Amazon will start collecting D.C. sales tax on Oct. 1
Congress, meanwhile, struggles to come up with legislative solution

September 22, 2016

Place your Amazon orders soon D.C. residents.

On Oct. 1, the Seattle-based giant e-commerce operation will begin tacking the District of Columbia's 5.75 percent sales tax onto most purchases delivered to District buyers.

Amazon box_MikeBlogs via Flickr CC

Amazon box photo by MikeBlogs via Flickr

That will bring to 29 the number of jurisdictions across the United States in which Amazon will collect sales tax.

Amazon's further incursion into nation's capital: "Amazon will be required to collect sales tax in Washington, D.C. beginning on October 1," according to a statement Amazon emailed to D.C.'s news radio station WTOP.

The company would not elaborate further. Neither would District officials confirm any sales tax collection agreement with Amazon.

Federal sales tax collection efforts stall: Recent federal legislative efforts to expand sales tax collection by most online and other remote sellers nationwide have languished. That means the general standard remains nexus as established in a 1992 Supreme Court of the United States case.


Recent Online Sales Tax Collection Bills

Marketplace Fairness Act of 2015 (S. 698)
Would provide a procedure for remote sellers
to collect and remit sales and use taxes with respect to sales
in a jurisdiction where the seller does not have nexus.

Remote Transaction Parity Act (H.R. 2775)
Substantially similar to the Marketplace Fairness Act,
but the small seller exemption of $1 million in gross annual receipts
would be phased in over three years.
Also, the exemption would not apply to businesses
that sell through electronic marketplaces like Amazon.com.

Online Sales Simplification Act
Draft legislation from House Judiciary Committee
Chairman Rep. Bob Goodlatte (R-Virginia)
that would provide a hybrid sales tax collection method.
States participating in a clearinghouse would allow destination states
to impose a sales tax on remote sellers based on a seller's location
and a rate established for delivery to the destination state.

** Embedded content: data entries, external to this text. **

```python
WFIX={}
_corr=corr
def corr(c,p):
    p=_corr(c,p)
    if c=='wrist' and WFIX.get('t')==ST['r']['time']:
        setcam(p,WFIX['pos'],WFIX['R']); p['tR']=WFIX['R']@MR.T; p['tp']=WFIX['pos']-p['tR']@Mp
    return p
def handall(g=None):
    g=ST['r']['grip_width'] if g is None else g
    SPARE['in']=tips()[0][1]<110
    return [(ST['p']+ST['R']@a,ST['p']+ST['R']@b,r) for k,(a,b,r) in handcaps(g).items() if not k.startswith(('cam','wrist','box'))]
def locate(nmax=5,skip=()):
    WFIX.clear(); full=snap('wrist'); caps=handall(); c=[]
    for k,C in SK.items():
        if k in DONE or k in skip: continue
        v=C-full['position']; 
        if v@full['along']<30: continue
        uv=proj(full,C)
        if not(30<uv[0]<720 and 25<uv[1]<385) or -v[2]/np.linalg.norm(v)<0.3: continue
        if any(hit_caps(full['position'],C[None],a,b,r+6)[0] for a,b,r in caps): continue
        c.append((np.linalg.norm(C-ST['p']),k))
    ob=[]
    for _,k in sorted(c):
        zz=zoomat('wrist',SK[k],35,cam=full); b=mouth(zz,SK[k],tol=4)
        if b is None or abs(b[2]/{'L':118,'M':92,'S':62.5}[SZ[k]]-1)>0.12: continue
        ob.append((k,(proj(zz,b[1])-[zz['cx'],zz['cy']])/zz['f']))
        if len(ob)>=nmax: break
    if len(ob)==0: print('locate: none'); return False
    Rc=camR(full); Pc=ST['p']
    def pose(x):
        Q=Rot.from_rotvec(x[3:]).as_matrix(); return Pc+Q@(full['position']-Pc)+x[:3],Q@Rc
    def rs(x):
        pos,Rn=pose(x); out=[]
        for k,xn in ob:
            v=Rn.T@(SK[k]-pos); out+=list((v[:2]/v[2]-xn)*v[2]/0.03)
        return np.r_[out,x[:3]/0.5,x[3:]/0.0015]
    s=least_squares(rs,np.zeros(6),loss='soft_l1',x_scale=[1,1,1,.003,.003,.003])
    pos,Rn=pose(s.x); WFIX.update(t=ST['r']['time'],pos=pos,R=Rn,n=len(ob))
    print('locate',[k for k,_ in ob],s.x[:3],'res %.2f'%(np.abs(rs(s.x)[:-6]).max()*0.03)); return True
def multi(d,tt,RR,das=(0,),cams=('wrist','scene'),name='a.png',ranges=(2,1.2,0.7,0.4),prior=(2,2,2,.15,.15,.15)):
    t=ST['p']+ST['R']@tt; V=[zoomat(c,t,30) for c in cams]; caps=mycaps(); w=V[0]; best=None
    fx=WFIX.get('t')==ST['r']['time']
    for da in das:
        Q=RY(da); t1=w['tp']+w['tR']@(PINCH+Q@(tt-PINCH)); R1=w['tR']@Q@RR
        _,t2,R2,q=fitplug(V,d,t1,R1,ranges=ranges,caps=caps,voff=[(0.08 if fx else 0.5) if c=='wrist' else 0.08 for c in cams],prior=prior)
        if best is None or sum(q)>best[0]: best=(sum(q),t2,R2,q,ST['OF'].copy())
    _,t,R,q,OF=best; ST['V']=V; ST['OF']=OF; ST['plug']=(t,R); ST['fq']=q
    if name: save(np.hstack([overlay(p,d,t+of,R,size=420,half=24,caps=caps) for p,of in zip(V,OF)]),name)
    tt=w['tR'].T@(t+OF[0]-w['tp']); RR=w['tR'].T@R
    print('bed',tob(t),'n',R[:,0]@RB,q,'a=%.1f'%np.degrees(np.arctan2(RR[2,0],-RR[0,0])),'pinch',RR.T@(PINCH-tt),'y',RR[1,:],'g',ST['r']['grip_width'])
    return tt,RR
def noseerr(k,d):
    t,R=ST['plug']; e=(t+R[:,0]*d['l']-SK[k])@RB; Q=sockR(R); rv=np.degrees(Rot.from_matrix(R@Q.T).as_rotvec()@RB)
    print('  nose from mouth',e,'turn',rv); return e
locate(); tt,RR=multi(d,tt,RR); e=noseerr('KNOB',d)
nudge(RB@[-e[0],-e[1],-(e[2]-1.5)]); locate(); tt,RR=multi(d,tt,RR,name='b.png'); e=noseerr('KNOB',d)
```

In Quill v. North Dakota, the nation's highest court ruled that a state cannot demand a seller (at the time a catalog company) collect another state's sales tax on products delivered to other destinations unless the out-of-state seller has nexus, or a literal physical presence, in the delivery point state.

Needing nexus: States are getting more aggressive in expanding nexus in order to get the billions of tax dollars they are missing out on when their residents buy online and refuse to make corresponding use tax payments. But the legal standard technically remains nexus until another Supreme Court case determines otherwise or a federal change in sales tax law is enacted.

Wisecracking tax watchers might say that Amazon founder and CEO Jeff Bezos established the company's D.C. nexus when he bought The Washington Post for $250 million in 2013. But despite some states trying to push the envelope when it comes to what counts as nexus for sales tax purposes, owning the national capital's paper of record probably wouldn't count.

However, there also is speculation that Amazon's decision to start collecting sale tax from D.C. buyers indicates that the company is looking to set up some kind of brick-and-mortar operation within the District's borders.

Amazon already has distribution facilities in Maryland and Virginia and collects sales taxes on products sole in those D.C.-neighboring states.

All of Amazon's tax collections: All of the 29 states where Amazon  currently collects sales taxes, even without being forced to by Congress, are or soon will be are:

Arizona, California, Colorado, Connecticut, District of Columbia, Florida, Georgia, Illinois, Indiana, Kansas, Kentucky, Maryland, Massachusetts, Michigan, Minnesota, Nevada, New Jersey, New York, North Carolina, North Dakota, Ohio, Pennsylvania, South Carolina, Tennessee, Texas, Virginia, Washington, West Virginia and Wisconsin.

Do you live in one of these states? If so, has the sales tax collection changed your online shopping habits?  Do you think there should be a single federal online sales tax collection system?